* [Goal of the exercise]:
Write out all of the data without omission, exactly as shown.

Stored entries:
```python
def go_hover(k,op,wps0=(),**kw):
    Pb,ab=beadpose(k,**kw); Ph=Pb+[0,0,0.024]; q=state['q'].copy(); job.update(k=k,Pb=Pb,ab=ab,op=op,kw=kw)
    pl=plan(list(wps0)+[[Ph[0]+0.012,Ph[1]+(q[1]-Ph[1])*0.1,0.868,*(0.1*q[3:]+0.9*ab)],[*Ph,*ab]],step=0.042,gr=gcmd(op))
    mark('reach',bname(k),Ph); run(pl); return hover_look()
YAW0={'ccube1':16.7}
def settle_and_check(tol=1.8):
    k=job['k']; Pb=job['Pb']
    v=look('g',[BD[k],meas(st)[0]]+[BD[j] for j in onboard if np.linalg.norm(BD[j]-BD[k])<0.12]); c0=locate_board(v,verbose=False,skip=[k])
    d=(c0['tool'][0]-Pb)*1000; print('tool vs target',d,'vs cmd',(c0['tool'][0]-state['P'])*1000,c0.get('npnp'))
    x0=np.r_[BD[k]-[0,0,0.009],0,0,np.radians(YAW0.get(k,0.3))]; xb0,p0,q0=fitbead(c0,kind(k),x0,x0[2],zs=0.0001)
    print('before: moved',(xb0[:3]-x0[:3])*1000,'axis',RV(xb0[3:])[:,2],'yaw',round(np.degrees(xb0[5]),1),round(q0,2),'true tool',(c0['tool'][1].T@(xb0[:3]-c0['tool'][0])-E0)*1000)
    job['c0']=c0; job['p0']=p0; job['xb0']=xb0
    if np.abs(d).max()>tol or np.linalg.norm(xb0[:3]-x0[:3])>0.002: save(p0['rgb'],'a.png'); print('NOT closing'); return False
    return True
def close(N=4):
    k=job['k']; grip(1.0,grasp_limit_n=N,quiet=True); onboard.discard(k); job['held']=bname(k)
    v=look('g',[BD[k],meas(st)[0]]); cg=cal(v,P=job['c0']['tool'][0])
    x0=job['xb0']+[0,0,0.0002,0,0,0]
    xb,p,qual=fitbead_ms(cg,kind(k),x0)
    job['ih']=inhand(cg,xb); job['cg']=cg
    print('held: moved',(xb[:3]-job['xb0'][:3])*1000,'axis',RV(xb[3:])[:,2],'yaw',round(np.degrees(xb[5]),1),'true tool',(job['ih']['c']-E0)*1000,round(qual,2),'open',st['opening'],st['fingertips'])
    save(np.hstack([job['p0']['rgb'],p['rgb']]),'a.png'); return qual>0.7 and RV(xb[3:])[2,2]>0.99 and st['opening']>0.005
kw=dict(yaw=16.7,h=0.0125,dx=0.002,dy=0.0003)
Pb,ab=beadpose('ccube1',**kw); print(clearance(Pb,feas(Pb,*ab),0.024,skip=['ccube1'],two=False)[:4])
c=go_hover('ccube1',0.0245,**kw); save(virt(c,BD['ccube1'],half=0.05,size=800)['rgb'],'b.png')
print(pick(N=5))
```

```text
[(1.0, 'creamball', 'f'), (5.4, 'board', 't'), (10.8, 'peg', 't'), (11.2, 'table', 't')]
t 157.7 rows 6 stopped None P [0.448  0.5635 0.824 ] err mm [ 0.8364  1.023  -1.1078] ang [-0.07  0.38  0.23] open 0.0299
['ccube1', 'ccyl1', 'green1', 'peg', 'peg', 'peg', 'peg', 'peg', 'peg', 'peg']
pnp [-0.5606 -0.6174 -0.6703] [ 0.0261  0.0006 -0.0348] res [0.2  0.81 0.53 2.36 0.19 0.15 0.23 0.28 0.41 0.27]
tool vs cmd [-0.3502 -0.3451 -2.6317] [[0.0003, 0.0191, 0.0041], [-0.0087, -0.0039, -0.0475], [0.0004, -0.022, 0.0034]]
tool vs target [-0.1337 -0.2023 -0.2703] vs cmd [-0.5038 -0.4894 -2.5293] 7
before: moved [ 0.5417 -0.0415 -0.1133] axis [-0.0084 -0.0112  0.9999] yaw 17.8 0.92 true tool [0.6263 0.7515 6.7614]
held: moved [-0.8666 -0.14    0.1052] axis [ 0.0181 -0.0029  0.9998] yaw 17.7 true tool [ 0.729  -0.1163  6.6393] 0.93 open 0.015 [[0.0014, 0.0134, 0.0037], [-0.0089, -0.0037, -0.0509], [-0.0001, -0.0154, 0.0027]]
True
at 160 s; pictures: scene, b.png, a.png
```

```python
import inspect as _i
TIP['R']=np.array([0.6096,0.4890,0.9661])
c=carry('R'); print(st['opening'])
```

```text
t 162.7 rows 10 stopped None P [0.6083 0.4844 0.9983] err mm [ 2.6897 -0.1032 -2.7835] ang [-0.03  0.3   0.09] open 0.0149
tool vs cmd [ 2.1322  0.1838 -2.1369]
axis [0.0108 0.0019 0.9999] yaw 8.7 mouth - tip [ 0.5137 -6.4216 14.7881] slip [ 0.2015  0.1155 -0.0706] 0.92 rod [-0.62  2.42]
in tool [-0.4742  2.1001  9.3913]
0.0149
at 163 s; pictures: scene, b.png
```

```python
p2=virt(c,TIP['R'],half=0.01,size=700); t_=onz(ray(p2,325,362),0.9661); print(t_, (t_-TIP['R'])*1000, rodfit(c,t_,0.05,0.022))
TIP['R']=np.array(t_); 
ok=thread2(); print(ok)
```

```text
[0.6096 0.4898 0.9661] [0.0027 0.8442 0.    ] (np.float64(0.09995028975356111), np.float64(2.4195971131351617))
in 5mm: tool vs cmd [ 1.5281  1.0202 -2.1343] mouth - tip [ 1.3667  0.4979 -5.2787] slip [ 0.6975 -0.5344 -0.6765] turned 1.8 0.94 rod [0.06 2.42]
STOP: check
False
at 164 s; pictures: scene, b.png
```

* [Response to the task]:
```python
def go_hover(k,op,wps0=(),**kw):
    Pb,ab=beadpose(k,**kw); Ph=Pb+[0,0,0.024]; q=state['q'].copy(); job.update(k=k,Pb=Pb,ab=ab,op=op,kw=kw)
    pl=plan(list(wps0)+[[Ph[0]+0.012,Ph[1]+(q[1]-Ph[1])*0.1,0.868,*(0.1*q[3:]+0.9*ab)],[*Ph,*ab]],step=0.042,gr=gcmd(op))
    mark('reach',bname(k),Ph); run(pl); return hover_look()
YAW0={'ccube1':16.7}
def settle_and_check(tol=1.8):
    k=job['k']; Pb=job['Pb']
    v=look('g',[BD[k],meas(st)[0]]+[BD[j] for j in onboard if np.linalg.norm(BD[j]-BD[k])<0.12]); c0=locate_board(v,verbose=False,skip=[k])
    d=(c0['tool'][0]-Pb)*1000; print('tool vs target',d,'vs cmd',(c0['tool'][0]-state['P'])*1000,c0.get('npnp'))
    x0=np.r_[BD[k]-[0,0,0.009],0,0,np.radians(YAW0.get(k,0.3))]; xb0,p0,q0=fitbead(c0,kind(k),x0,x0[2],zs=0.0001)
    print('before: moved',(xb0[:3]-x0[:3])*1000,'axis',RV(xb0[3:])[:,2],'yaw',round(np.degrees(xb0[5]),1),round(q0,2),'true tool',(c0['tool'][1].T@(xb0[:3]-c0['tool'][0])-E0)*1000)
    job['c0']=c0; job['p0']=p0; job['xb0']=xb0
    if np.abs(d).max()>tol or np.linalg.norm(xb0[:3]-x0[:3])>0.002: save(p0['rgb'],'a.png'); print('NOT closing'); return False
    return True
def close(N=4):
    k=job['k']; grip(1.0,grasp_limit_n=N,quiet=True); onboard.discard(k); job['held']=bname(k)
    v=look('g',[BD[k],meas(st)[0]]); cg=cal(v,P=job['c0']['tool'][0])
    x0=job['xb0']+[0,0,0.0002,0,0,0]
    xb,p,qual=fitbead_ms(cg,kind(k),x0)
    job['ih']=inhand(cg,xb); job['cg']=cg
    print('held: moved',(xb[:3]-job['xb0'][:3])*1000,'axis',RV(xb[3:])[:,2],'yaw',round(np.degrees(xb[5]),1),'true tool',(job['ih']['c']-E0)*1000,round(qual,2),'open',st['opening'],st['fingertips'])
    save(np.hstack([job['p0']['rgb'],p['rgb']]),'a.png'); return qual>0.7 and RV(xb[3:])[2,2]>0.99 and st['opening']>0.005
kw=dict(yaw=16.7,h=0.0125,dx=0.002,dy=0.0003)
Pb,ab=beadpose('ccube1',**kw); print(clearance(Pb,feas(Pb,*ab),0.024,skip=['ccube1'],two=False)[:4])
c=go_hover('ccube1',0.0245,**kw); save(virt(c,BD['ccube1'],half=0.05,size=800)['rgb'],'b.png')
print(pick(N=5))
```

```text
[(1.0, 'creamball', 'f'), (5.4, 'board', 't'), (10.8, 'peg', 't'), (11.2, 'table', 't')]
t 157.7 rows 6 stopped None P [0.448  0.5635 0.824 ] err mm [ 0.8364  1.023  -1.1078] ang [-0.07  0.38  0.23] open 0.0299
['ccube1', 'ccyl1', 'green1', 'peg', 'peg', 'peg', 'peg', 'peg', 'peg', 'peg']
pnp [-0.5606 -0.6174 -0.6703] [ 0.0261  0.0006 -0.0348] res [0.2  0.81 0.53 2.36 0.19 0.15 0.23 0.28 0.41 0.27]
tool vs cmd [-0.3502 -0.3451 -2.6317] [[0.0003, 0.0191, 0.0041], [-0.0087, -0.0039, -0.0475], [0.0004, -0.022, 0.0034]]
tool vs target [-0.1337 -0.2023 -0.2703] vs cmd [-0.5038 -0.4894 -2.5293] 7
before: moved [ 0.5417 -0.0415 -0.1133] axis [-0.0084 -0.0112  0.9999] yaw 17.8 0.92 true tool [0.6263 0.7515 6.7614]
held: moved [-0.8666 -0.14    0.1052] axis [ 0.0181 -0.0029  0.9998] yaw 17.7 true tool [ 0.729  -0.1163  6.6393] 0.93 open 0.015 [[0.0014, 0.0134, 0.0037], [-0.0089, -0.0037, -0.0509], [-0.0001, -0.0154, 0.0027]]
True
at 160 s; pictures: scene, b.png, a.png
```

```python
import inspect as _i
TIP['R']=np.array([0.6096,0.4890,0.9661])
c=carry('R'); print(st['opening'])
```

```text
t 162.7 rows 10 stopped None P [0.6083 0.4844 0.9983] err mm [ 2.6897 -0.1032 -2.7835] ang [-0.03  0.3   0.09] open 0.0149
tool vs cmd [ 2.1322  0.1838 -2.1369]
axis [0.0108 0.0019 0.9999] yaw 8.7 mouth - tip [ 0.5137 -6.4216 14.7881] slip [ 0.2015  0.1155 -0.0706] 0.92 rod [-0.62  2.42]
in tool [-0.4742  2.1001  9.3913]
0.0149
at 163 s; pictures: scene, b.png
```

```python
p2=virt(c,TIP['R'],half=0.01,size=700); t_=onz(ray(p2,325,362),0.9661); print(t_, (t_-TIP['R'])*1000, rodfit(c,t_,0.05,0.022))
TIP['R']=np.array(t_); 
ok=thread2(); print(ok)
```

```text
[0.6096 0.4898 0.9661] [0.0027 0.8442 0.    ] (np.float64(0.09995028975356111), np.float64(2.4195971131351617))
in 5mm: tool vs cmd [ 1.5281  1.0202 -2.1343] mouth - tip [ 1.3667  0.4979 -5.2787] slip [ 0.6975 -0.5344 -0.6765] turned 1.8 0.94 rod [0.06 2.42]
STOP: check
False
at 164 s; pictures: scene, b.png
```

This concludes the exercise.